Dan ia banyak memikirkan Bayi kecil yang disembah Tiga Raja. Ia tidak punya anak sendiri—tak seorang pun menyayanginya—ah, seandainya saja ia pergi! Semakin ia merenungkannya, semakin ia merasa sengsara, hingga ia membenci rumahnya sendiri.

Sungguh mengerikan menyadari bahwa seseorang telah kehilangan kesempatan untuk bahagia. Ada perasaan yang disebut penyesalan yang dapat menggerogoti bagai gigi kecil yang tajam. Babouscka merasakan gigi kecil ini mengiris hatinya setiap kali ia mengingat kunjungan Tiga Raja.

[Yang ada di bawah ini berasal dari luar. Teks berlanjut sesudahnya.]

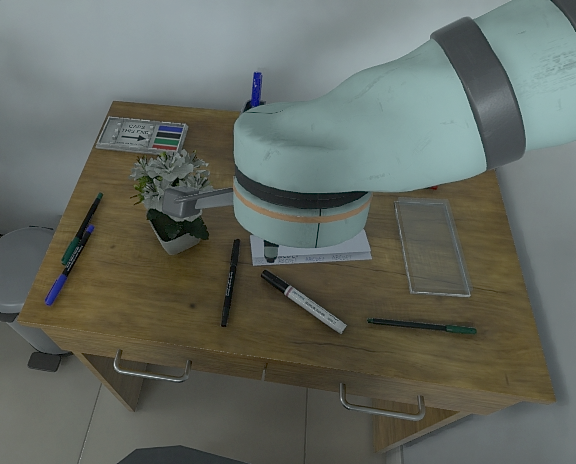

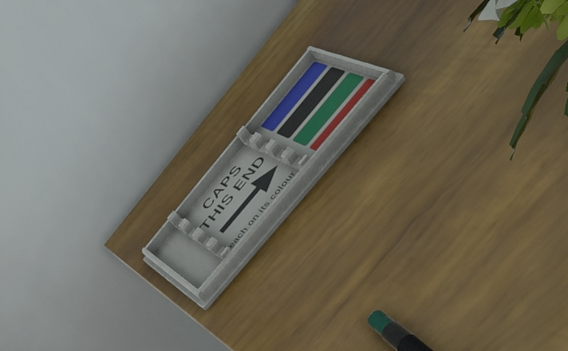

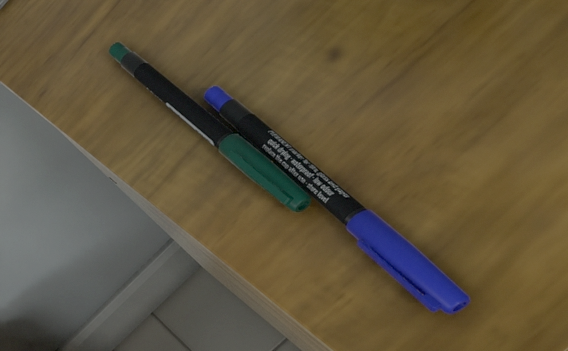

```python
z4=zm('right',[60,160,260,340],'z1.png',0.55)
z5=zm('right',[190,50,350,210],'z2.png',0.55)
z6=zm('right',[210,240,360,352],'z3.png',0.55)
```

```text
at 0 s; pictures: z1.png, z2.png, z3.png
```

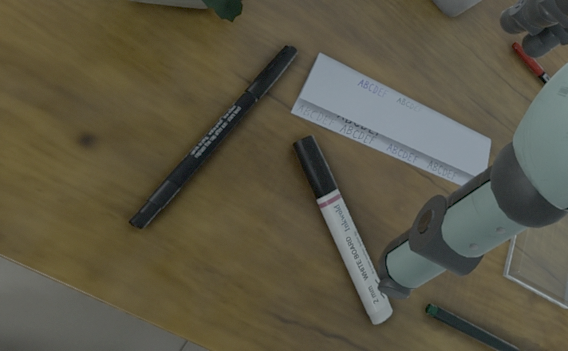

Setelah beberapa saat, pikiran tentang Anak Kecil itu menjadi pikiran pertamanya saat terjaga dan pikiran terakhirnya di malam hari. Suatu hari ia menutup pintu rumahnya untuk selamanya, dan memulai perjalanan panjang. Ia tak punya harapan untuk menyalip Tiga Raja, tetapi ia rindu menemukan Anak itu, agar ia juga dapat mengasihi dan menyembah-Nya. Ia bertanya kepada setiap orang yang ditemuinya, dan beberapa orang menganggapnya gila, tetapi yang lain memberinya jawaban yang baik. Pernahkah Anda menduga bahwa Anak kecil yang dicari oleh Tiga Raja itu adalah Tuhan kita sendiri?

Orang-orang memberi tahu Babouscka bagaimana Dia dilahirkan di palungan, dan banyak hal lain yang telah kalian pelajari sejak lama. Jawaban-jawaban ini sangat membingungkan wanita tua itu. Ia hanya punya satu ide di kepalanya yang bodoh. Tiga Raja telah pergi mencari seorang Bayi. Ia akan, jika tidak terlambat, mencari-Nya juga.

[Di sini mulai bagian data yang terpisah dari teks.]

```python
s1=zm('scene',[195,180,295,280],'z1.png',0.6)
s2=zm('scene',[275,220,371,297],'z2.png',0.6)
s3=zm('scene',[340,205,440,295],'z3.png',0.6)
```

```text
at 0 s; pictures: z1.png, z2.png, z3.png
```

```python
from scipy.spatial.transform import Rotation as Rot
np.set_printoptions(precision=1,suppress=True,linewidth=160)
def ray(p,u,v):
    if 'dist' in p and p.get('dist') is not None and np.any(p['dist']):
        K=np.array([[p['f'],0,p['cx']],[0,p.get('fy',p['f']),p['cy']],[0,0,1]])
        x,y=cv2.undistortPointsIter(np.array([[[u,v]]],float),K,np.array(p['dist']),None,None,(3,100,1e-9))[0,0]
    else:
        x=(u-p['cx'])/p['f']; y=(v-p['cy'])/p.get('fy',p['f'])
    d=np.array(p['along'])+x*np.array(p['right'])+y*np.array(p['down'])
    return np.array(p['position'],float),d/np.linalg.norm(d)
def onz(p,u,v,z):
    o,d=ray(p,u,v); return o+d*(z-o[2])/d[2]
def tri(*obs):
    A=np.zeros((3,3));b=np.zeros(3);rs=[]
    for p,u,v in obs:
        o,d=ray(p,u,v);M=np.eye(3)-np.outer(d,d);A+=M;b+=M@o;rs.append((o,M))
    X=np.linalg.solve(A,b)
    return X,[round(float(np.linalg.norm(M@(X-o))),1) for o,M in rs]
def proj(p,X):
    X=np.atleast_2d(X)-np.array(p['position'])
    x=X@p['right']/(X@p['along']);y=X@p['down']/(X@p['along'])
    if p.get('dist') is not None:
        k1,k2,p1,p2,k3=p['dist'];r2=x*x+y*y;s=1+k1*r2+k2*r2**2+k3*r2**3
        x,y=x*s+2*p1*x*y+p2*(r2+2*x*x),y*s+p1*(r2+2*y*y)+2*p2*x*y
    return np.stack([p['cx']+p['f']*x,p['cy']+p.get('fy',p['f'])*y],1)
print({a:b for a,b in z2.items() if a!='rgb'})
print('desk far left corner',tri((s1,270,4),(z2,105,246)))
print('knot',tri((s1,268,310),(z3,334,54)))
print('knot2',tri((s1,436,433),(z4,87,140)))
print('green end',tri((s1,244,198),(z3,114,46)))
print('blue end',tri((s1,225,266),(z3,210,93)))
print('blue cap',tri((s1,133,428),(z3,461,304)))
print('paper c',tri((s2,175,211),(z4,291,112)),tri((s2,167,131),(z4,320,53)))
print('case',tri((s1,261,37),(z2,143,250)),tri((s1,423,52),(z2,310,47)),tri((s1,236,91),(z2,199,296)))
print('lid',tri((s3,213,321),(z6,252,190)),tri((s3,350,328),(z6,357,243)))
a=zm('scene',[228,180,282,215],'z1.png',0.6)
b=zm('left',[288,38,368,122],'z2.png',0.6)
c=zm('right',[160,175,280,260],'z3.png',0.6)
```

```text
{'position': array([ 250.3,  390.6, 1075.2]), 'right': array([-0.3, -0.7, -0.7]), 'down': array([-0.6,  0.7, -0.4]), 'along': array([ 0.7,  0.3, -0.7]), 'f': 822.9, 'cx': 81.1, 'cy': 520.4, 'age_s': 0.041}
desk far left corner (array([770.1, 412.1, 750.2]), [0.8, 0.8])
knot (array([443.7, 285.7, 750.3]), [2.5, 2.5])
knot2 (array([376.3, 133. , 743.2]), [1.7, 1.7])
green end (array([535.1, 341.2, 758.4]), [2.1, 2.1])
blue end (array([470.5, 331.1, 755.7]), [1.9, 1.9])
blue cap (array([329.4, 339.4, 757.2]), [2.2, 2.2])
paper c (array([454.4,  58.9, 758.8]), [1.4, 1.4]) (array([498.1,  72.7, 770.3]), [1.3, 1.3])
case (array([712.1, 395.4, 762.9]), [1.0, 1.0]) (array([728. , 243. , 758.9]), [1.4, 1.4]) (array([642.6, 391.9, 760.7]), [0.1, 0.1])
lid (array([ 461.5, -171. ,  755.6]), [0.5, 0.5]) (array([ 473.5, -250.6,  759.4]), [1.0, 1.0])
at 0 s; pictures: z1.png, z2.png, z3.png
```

Saya yakin ia lupa betapa lamanya waktu telah berlalu. Ia mencari bayi Kristus di palungan-Nya dengan sia-sia. Ia menghabiskan seluruh tabungannya untuk membeli mainan dan permen agar dapat berteman dengan anak-anak kecil, agar mereka tidak kabur saat ia tertatih-tatih masuk ke kamar bayi mereka.

Kini kau tahu siapa yang ia cari dengan sedih ketika ia menyibakkan tirai tempat tidur dan membungkuk di atas setiap bantal bayi. Terkadang, ketika sang nenek tua duduk mengangguk-angguk di dekat perapian, dan anak-anak yang lebih besar tidur di tempat tidur mereka, Babouscka tua tertatih-tatih masuk ke kamar, dan berbisik pelan, "Apakah Anak Kecil itu ada di sini?"

Ah, tidak; ia datang terlambat, sangat terlambat. Namun anak-anak kecil itu mengenalnya dan menyayanginya. Dua ribu tahun yang lalu ia kehilangan kesempatan untuk menemukan-Nya. Bengkok, keriput, tua, sakit, dan sedih, ia tetap hidup, menatap wajah setiap bayi—selalu kecewa, selalu mencari. Akankah ia akhirnya menemukan-Nya?